Die offene Regierungsbeteiligung der Völkischen ist 1924 zwar noch nicht durchsetzbar. Die Morde der Freikorps an Arbeiter*innen nach dem Kapp-Putsch sind in Thüringen noch in unguter Erinnerung, der Hitler-Putsch in München liegt erst wenige Monate zurück und nach antisemitisch motivierten Mord an Walther Rathenau im Juni 1922 durch die rechtsextreme Terrororganisation Consul waren eine Vielzahl völkischer Vereinigungen und Parteien verboten worden. Die national-konservativen und liberalen Kräfte wollen jedoch um jeden Preis eine neue rot-rote Regierung verhindern. Dafür sind sie bereit, eine Unterstützung durch die Völkischen in Kauf zu nehmen.
Das sollte sich rächen. Dinter setzt sich für den Ausschluss von Juden aus Regierungs- und Beamtenstellen ein; er erwirkt die Absetzung des jüdischen Staatsbankpräsidenten Walter Loeb sowie Aufhebung des Verbots der NSDAP und anderer völkischer Gruppierungen. Thüringen wird damit zu einem wichtigen Zentrum für völkische Netzwerke. Diese errichten hier Schulungszentren, wie die Heimvolkschule in Bad Berka, sowie Wehrbünde wie den Jungdeutschen Orden. Schon im August stellen die reaktionären Kräfte ihr neues Selbstbewusstsein zur Schau: Auf der Großkundgebung der „Nationalsozialistischen Freiheitsbewegung Großdeutschland“ versammeln sich in Weimar über 15.000 Menschen. Auch für den Neuaufbau der NSDAP erhält Thüringen so eine entscheidende Bedeutung. Hitler hält hier nach seiner Haftentlassung seine ersten öffentlichen Reden, und 1926 findet in Weimar der erste Reichsparteitag der NSDAP nach ihrer Wiedergründung statt. Es sind diese Entwicklungen, die 1930 in die erste Regierungsbeteiligung der NSDAP münden sollten.

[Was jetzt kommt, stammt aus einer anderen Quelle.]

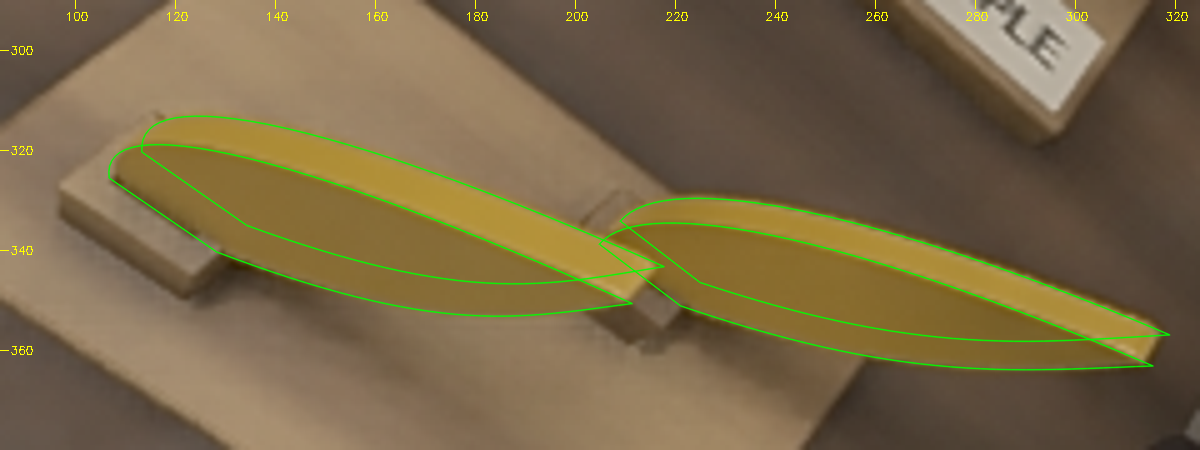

So weit ist es im Jahre 2020 nicht gekommen und die Amtszeit Kemmerichs währte nur wenige Tage. Nach seinem Rücktritt und der Forderung nach Neuwahlen auch durch die FDP scheint die Sache ausgestanden zu sein. Aber das ist sie nicht, und das nicht nur wegen des prinzipiellen Glaubwürdigkeitsverlusts von Union und FDP. Denn die Flügelkämpfe innerhalb beider Parteien dauern an und werden mit dem Rücktritt von Annegret Kramp-Karrenbauer weiter an Fahrt aufnehmen. Während die Werte-Union die Position vertritt, der eigentliche Sündenfall der Demokratie sei die Wahl Ramelows vor vier Jahren gewesen und eine Minderheitsregierung unter Kemmerich mit Experten in den Ministerien und „sachorientierter Zusammenarbeit“ mit verschiedenen Fraktionen seien Neuwahlen vorzuziehen, fordern andere Unionspolitiker, über einen Ausschluss der Werte-Union aus der Partei nachzudenken. Wie dieses interne Kräftemessen ausgeht, ist noch offen. Und angenommen, es kommt zu Neuwahlen. Was wäre denn, wenn die FDP gestärkt aus dieser Wahl hervorgeht? Und wäre das ausgeschlossen? Hat sie sich nicht sehr bewusst als Mittler zwischen AFD und Union platziert? Und zielt sie damit nicht direkt auf die 25% des rechtsorientierten Wählerpotentials in Thüringen? Und was, wenn diese Rechnung aufgeht? Wäre es dann wirklich zu erwarten, dass bei den nächsten Wahlen, z.B. in Sachsen-Anhalt, Parteichef Linder wieder anreist, um seine Landesverbände zu Räson zu bringen?
Das sind offene Fragen, die zeigen, dass wir uns nicht auf das verlassen können, was in den Parlamenten passiert, sondern dass es entscheidend sein wird, welcher Druck in den kommenden Tagen und Wochen auf der Straße und von Verbänden, Kirchen, Vereinen, Universitäten, Gewerkschaften etc. ausgeübt werden wird.
Dazumal bezahlt insbesondere die DDP einen hohen Preis für ihre Tolerierungspolitik gegenüber den Völkischen. Der Ministerkandidat der DDP Arnold Paulsen ist für den VSB nicht akzeptabel, weil er Jahre zuvor, von 1920–21, mit den Sozialdemokraten koaliert hatte. Als Bedingung für seine Unterstützung fordert der VSB, nur „deutschblütige, nichtmarxistische Männer“ in die Regierung zu berufen. Die DDP verlässt den Ordnungsbund. Die Liberalen waren zwar bereit, den Faschisten landespolitisch zu Macht zu verhelfen; sie werden jedoch von diesen umgehend in die Opposition gezwungen. Danach verschwinden sie in der politischen Bedeutungslosigkeit, von der sie sich – letztlich bis 1990 – nicht mehr erholen sollten.